Далеко у горизонта, на востоке, появились белые барашки облаков. Они росли, приближались, и за ними показалась черная туча.

Наслаждаясь земным покоем после минувшего городского ада, Василий молчал, испытывая какое-то двоякое чувство. С одной стороны, все в нем торжествовало вроде бы, поскольку сбылось то, к чему так долго стремился, но тут же примешивалось что-то обидное, поруганное, изувеченное в их с Катей судьбе. Чувство это рождало едва уловимую горечь и мешало радоваться.

От спутников своих оторвались они версты на три, потому Василий снова стал сдерживать коня. Вдруг впереди на дороге показался бешено скачущий навстречу всадник. Пригляделись к нему, и, когда он приблизился саженей на двести, Василий признал его:

– Да ведь эт Карашка наш, а на ем Степка, должно быть.

– Ой, Вася! Неужели опять чегой-то стряслось? – испугавшись, ухватилась за него Катерина.

Лихо подскакал Степка, но, увидев невесту, смутился и осекся враз.

– Здравствуйте! – не очень уверенно сказал он, осаживая коня и пристраиваясь в ряд к ходку. А меня уж в город послали узнать, отчего вчерась не приехали.

– Ну, теперь уж дома все обскажем, – не стал объяснять Василий. – Скачи домой, и мы следом подкатим… Да Карашку-то не загони!

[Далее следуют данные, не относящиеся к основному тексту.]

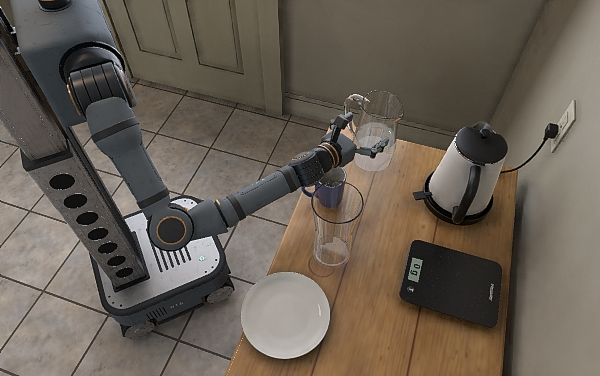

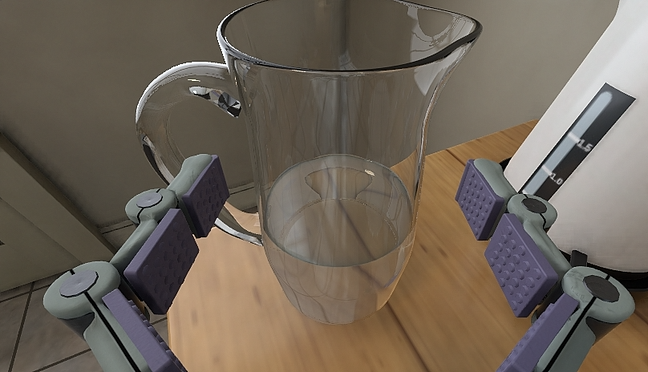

Через минуту Степка исчез за колком. Василий снова стал сдерживать коня, надеясь, что Григорий догонит. Но, сколько ни оглядывались, не показалась его подвода. Солнце припекало вовсю, а на них вроде бы с чистого неба стали падать редкие капли дождя. Потом принакрыло краем облака солнце, и дождь зачастил по-настоящему.

Достав из передка шинель, Василий расстегнул на ней хлястик и вместе с Катею накрылся ею.

– Ну вот и целуйся сколь хошь, никто не увидит, – засмеялся он и, взглянув на мокрые, седые Катины волосы, проникся к ней неудержимой нежностью. Зажав коленями вожжи, он прижал к себе Катю и стал целовать ее так горячо, как никогда, кажется, не целовал. Она задыхалась от счастья в его объятиях, не чувствуя холодных капель дождя, падавших на колени.

Прямо перед ними располосовала небо ослепившая глаза молния, так что конь было шарахнулся в сторону. И тут же раскатисто загрохотал первый в эту весну гром.

– Да поехали скорейши, Вася! – взмолилась Катерина, закрывая колени полою шинели. – Не маленькие они и теперь уж протрезвились – без нас доберутся.

Василий дал коню полную волю. До хутора оставалось не более пяти верст.